Daniel L. Chao, Nicolas T. Rinella, Arshad M. Khanani, Charles C. Wykoff, Gun Ho Kim

Research output: Contribution to journalArticlepeer-review

4 Scopus citations

Abstract

Purpose: To evaluate the safety and efficacy of a novel medical device to provide cooling anesthesia to the eye as local anesthesia for intravitreal injections. Study Design: First in human, open-label study of 43 subjects assessed at three different doses: −10°C for 20 seconds (group 1), −15°C for 15 seconds (group 2), and −15°C for 20 seconds (group 3). Main outcome measures were safety and pain of injection using a numeric rating scale (NRS). Results: Cooling anesthesia did not result in any serious ocular adverse events.
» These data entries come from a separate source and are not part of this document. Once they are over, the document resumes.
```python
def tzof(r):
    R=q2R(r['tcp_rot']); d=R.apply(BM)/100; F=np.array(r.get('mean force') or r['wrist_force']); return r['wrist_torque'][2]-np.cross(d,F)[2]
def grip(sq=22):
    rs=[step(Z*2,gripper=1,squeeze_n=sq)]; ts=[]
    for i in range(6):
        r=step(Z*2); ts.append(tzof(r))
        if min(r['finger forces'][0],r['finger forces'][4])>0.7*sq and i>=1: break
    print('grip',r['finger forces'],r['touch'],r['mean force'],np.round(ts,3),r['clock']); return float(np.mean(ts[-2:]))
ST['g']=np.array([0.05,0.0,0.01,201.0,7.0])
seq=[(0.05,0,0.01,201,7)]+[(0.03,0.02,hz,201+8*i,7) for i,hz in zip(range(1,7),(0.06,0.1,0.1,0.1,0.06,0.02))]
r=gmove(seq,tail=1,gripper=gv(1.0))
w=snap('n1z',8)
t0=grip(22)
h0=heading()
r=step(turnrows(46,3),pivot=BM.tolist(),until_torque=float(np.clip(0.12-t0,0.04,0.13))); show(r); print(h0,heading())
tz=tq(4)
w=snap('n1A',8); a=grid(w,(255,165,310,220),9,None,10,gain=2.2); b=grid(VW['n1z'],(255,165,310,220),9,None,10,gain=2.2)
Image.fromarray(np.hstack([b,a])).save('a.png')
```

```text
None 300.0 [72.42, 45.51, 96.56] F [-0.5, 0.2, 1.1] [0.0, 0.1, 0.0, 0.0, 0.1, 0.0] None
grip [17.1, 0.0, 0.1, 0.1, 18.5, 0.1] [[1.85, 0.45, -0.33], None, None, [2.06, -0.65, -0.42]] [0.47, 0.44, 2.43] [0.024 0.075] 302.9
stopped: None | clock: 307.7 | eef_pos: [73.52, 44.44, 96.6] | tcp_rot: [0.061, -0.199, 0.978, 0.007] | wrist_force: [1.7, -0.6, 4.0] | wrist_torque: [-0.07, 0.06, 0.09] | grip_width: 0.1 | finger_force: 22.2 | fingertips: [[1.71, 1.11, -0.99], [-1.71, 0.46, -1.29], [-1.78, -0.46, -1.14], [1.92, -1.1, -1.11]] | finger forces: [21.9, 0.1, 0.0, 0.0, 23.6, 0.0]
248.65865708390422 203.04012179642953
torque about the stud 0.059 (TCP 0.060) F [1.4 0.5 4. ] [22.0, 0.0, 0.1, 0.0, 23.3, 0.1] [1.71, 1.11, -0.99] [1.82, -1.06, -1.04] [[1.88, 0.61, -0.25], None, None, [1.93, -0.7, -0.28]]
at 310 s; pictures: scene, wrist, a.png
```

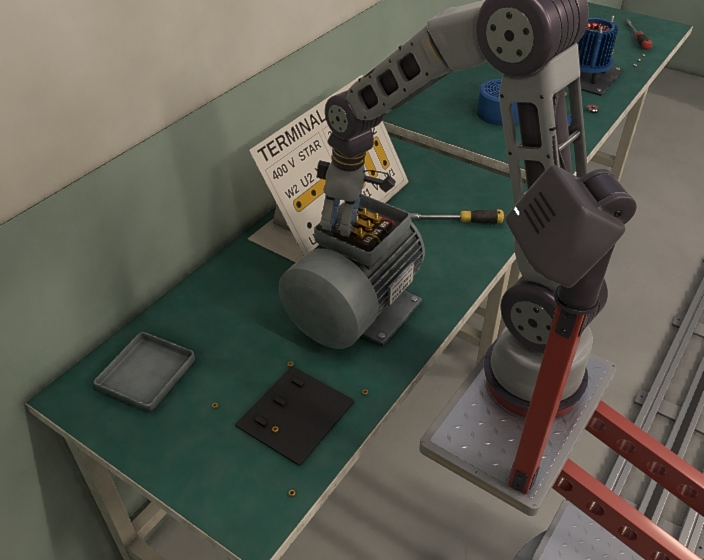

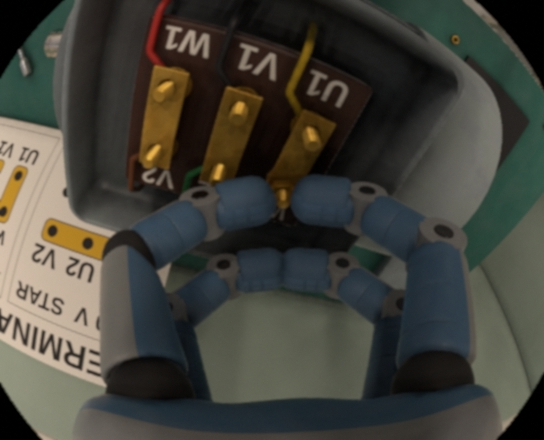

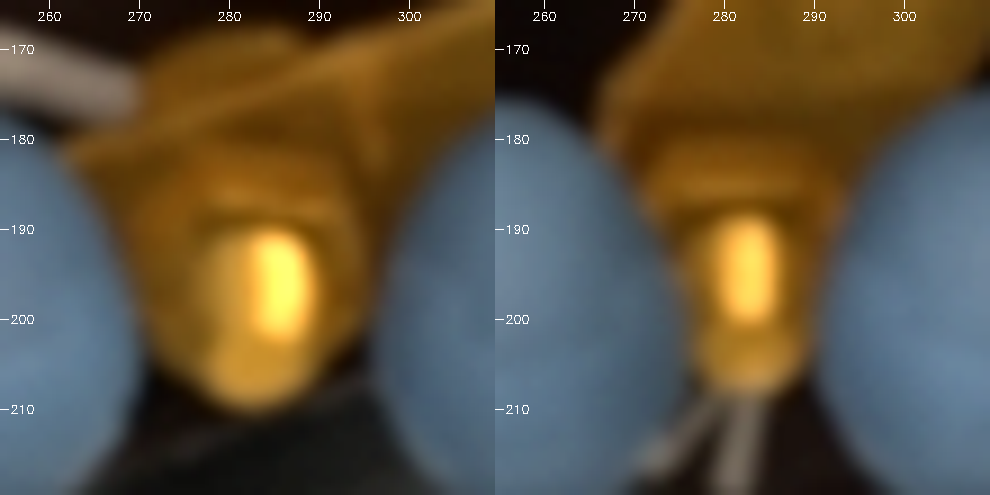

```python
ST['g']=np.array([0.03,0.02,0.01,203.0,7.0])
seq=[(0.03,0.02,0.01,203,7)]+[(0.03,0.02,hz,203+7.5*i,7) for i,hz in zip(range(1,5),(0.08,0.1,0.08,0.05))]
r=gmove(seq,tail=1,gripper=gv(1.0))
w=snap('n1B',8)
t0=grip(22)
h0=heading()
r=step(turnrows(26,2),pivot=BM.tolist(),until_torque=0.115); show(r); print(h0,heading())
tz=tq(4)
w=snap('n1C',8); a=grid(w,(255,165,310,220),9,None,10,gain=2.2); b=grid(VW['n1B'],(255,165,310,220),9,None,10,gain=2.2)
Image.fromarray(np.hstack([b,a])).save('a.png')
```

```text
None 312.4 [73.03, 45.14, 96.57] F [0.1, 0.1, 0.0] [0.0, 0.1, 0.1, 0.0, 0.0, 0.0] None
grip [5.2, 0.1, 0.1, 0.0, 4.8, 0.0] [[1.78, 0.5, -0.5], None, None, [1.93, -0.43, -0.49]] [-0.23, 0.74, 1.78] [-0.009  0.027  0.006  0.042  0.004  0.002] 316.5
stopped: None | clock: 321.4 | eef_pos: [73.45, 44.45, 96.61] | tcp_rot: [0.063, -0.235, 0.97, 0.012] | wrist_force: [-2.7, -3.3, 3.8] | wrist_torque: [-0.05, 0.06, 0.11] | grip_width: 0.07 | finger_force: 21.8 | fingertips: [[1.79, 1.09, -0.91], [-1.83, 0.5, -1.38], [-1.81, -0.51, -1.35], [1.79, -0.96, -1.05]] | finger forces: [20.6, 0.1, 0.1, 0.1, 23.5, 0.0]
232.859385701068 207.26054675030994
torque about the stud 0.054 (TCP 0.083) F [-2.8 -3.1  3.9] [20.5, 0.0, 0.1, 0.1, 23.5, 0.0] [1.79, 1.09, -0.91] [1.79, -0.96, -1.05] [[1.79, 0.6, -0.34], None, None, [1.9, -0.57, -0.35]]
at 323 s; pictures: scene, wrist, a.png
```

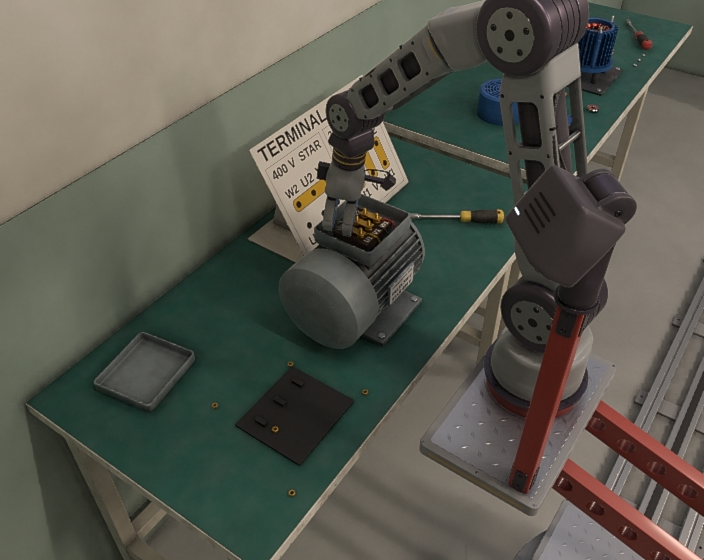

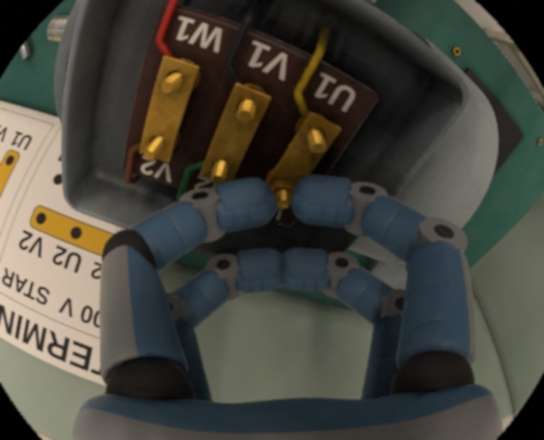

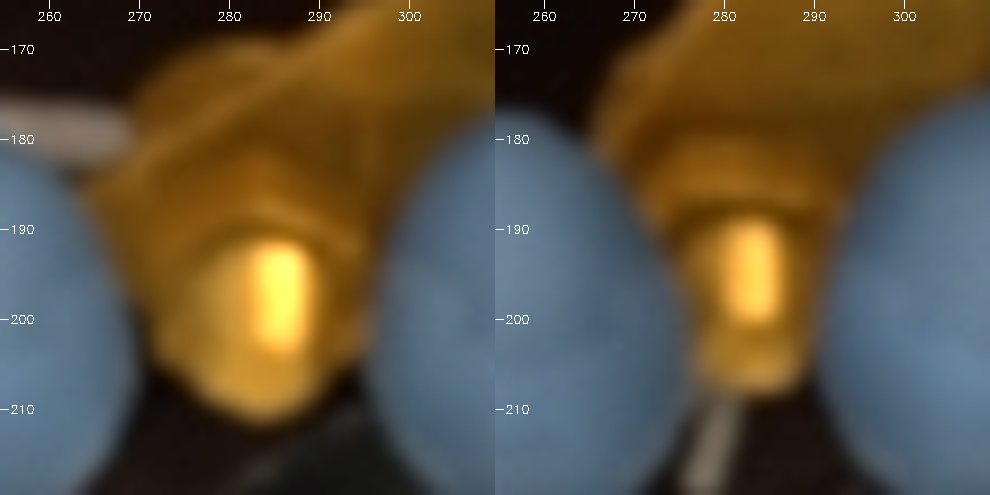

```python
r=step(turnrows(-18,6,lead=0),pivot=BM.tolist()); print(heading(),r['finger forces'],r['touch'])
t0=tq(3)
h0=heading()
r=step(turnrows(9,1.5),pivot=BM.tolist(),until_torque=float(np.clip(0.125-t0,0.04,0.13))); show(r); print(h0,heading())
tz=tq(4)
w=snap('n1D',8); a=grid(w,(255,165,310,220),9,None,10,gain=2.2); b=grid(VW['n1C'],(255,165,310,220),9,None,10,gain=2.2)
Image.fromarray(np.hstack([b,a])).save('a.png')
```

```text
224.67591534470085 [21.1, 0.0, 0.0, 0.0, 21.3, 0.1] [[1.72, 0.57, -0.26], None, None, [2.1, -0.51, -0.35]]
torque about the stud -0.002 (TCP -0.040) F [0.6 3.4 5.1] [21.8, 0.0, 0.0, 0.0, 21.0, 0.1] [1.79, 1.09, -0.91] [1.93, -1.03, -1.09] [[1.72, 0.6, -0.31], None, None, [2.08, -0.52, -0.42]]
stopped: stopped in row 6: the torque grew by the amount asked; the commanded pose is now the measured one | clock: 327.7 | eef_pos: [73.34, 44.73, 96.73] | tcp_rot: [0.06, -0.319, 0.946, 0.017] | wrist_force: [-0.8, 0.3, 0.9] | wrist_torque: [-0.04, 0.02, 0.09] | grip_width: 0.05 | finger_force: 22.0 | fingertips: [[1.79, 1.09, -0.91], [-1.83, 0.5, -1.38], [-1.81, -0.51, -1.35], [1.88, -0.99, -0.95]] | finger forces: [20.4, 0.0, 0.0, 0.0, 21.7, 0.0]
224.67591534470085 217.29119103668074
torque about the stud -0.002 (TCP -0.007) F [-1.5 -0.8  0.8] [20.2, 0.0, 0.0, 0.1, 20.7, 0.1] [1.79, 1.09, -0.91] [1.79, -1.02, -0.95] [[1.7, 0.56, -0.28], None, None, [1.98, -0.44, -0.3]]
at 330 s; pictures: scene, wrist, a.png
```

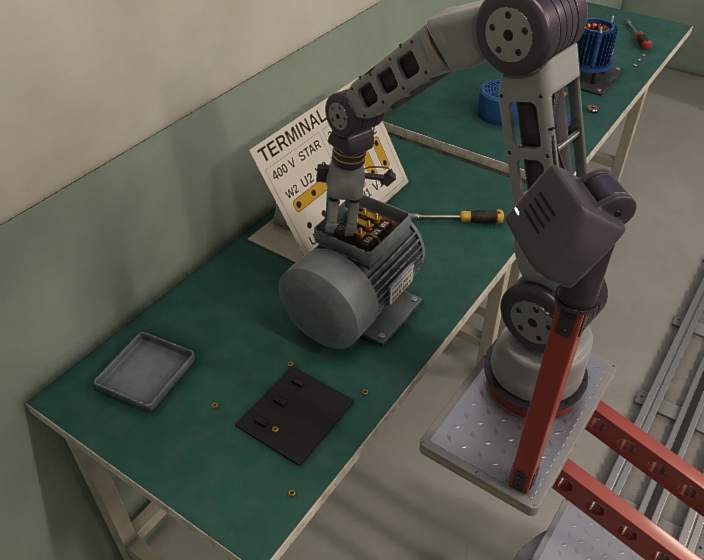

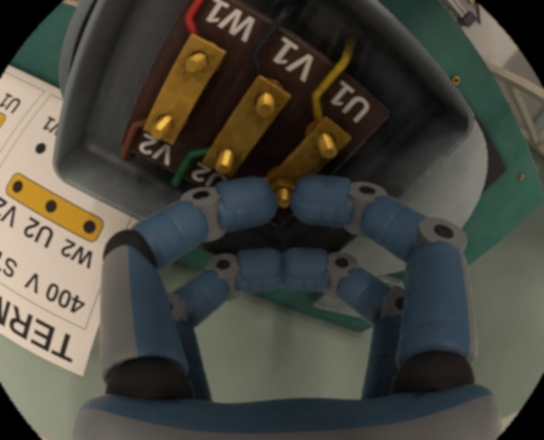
One grade 1 adverse event was a vasovagal response during cooling administration which resolved immediately after cooling. Mean NRS scores at the time of injection for each group ranged from 2.5 to 4.3 There was a statistically significant difference between pain scores of the 3 groups at injection in aggregate but not in pairwise comparisons (P value = 0.047). There was a statistically significant decrease in pain from injection to 5 minutes post injection in all groups (P value = 0.00008, 0.003, 0.0005 for groups 1, 2, 3, respectively) as well as from 5 minutes to 24–48 hours (P value = 0.00001, 0.018, and 0.0545 for groups 1, 2, 3, respectively). Conclusion: The rapid cooling anesthesia device was well tolerated for achieving local anesthesia among patients receiving intravitreal injections with no serious ocular adverse events.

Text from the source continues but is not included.